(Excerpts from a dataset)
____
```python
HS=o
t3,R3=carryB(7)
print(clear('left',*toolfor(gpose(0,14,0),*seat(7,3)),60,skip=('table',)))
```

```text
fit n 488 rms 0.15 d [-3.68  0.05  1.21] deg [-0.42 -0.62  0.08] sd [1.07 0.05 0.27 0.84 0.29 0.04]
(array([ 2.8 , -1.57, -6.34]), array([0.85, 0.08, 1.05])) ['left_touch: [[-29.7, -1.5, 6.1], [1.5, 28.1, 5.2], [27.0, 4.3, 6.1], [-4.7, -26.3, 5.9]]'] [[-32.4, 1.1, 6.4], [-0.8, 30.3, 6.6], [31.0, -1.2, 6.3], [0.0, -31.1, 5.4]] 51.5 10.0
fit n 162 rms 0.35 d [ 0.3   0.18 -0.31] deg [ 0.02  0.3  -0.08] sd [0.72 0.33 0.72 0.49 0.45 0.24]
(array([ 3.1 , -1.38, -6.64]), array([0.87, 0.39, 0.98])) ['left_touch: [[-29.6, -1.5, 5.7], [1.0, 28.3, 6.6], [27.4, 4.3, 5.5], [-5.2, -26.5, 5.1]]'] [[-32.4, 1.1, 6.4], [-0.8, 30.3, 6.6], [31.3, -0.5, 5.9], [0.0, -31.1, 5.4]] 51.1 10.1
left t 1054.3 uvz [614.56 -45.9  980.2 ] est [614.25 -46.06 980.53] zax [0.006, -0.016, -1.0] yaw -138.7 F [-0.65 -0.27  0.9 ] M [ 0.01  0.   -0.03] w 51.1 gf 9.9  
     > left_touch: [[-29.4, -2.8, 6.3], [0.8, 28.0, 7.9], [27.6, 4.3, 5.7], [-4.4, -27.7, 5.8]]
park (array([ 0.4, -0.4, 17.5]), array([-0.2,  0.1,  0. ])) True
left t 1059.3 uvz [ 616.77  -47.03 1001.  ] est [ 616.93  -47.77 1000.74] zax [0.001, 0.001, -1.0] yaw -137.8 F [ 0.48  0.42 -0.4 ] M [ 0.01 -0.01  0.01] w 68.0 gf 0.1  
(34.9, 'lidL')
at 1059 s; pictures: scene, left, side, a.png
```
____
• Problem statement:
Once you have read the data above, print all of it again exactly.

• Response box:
```python
HS=o
t3,R3=carryB(7)
print(clear('left',*toolfor(gpose(0,14,0),*seat(7,3)),60,skip=('table',)))
```

```text
fit n 488 rms 0.15 d [-3.68  0.05  1.21] deg [-0.42 -0.62  0.08] sd [1.07 0.05 0.27 0.84 0.29 0.04]
(array([ 2.8 , -1.57, -6.34]), array([0.85, 0.08, 1.05])) ['left_touch: [[-29.7, -1.5, 6.1], [1.5, 28.1, 5.2], [27.0, 4.3, 6.1], [-4.7, -26.3, 5.9]]'] [[-32.4, 1.1, 6.4], [-0.8, 30.3, 6.6], [31.0, -1.2, 6.3], [0.0, -31.1, 5.4]] 51.5 10.0
fit n 162 rms 0.35 d [ 0.3   0.18 -0.31] deg [ 0.02  0.3  -0.08] sd [0.72 0.33 0.72 0.49 0.45 0.24]
(array([ 3.1 , -1.38, -6.64]), array([0.87, 0.39, 0.98])) ['left_touch: [[-29.6, -1.5, 5.7], [1.0, 28.3, 6.6], [27.4, 4.3, 5.5], [-5.2, -26.5, 5.1]]'] [[-32.4, 1.1, 6.4], [-0.8, 30.3, 6.6], [31.3, -0.5, 5.9], [0.0, -31.1, 5.4]] 51.1 10.1
left t 1054.3 uvz [614.56 -45.9  980.2 ] est [614.25 -46.06 980.53] zax [0.006, -0.016, -1.0] yaw -138.7 F [-0.65 -0.27  0.9 ] M [ 0.01  0.   -0.03] w 51.1 gf 9.9  
     > left_touch: [[-29.4, -2.8, 6.3], [0.8, 28.0, 7.9], [27.6, 4.3, 5.7], [-4.4, -27.7, 5.8]]
park (array([ 0.4, -0.4, 17.5]), array([-0.2,  0.1,  0. ])) True
left t 1059.3 uvz [ 616.77  -47.03 1001.  ] est [ 616.93  -47.77 1000.74] zax [0.001, 0.001, -1.0] yaw -137.8 F [ 0.48  0.42 -0.4 ] M [ 0.01 -0.01  0.01] w 68.0 gf 0.1  
(34.9, 'lidL')
at 1059 s; pictures: scene, left, side, a.png
```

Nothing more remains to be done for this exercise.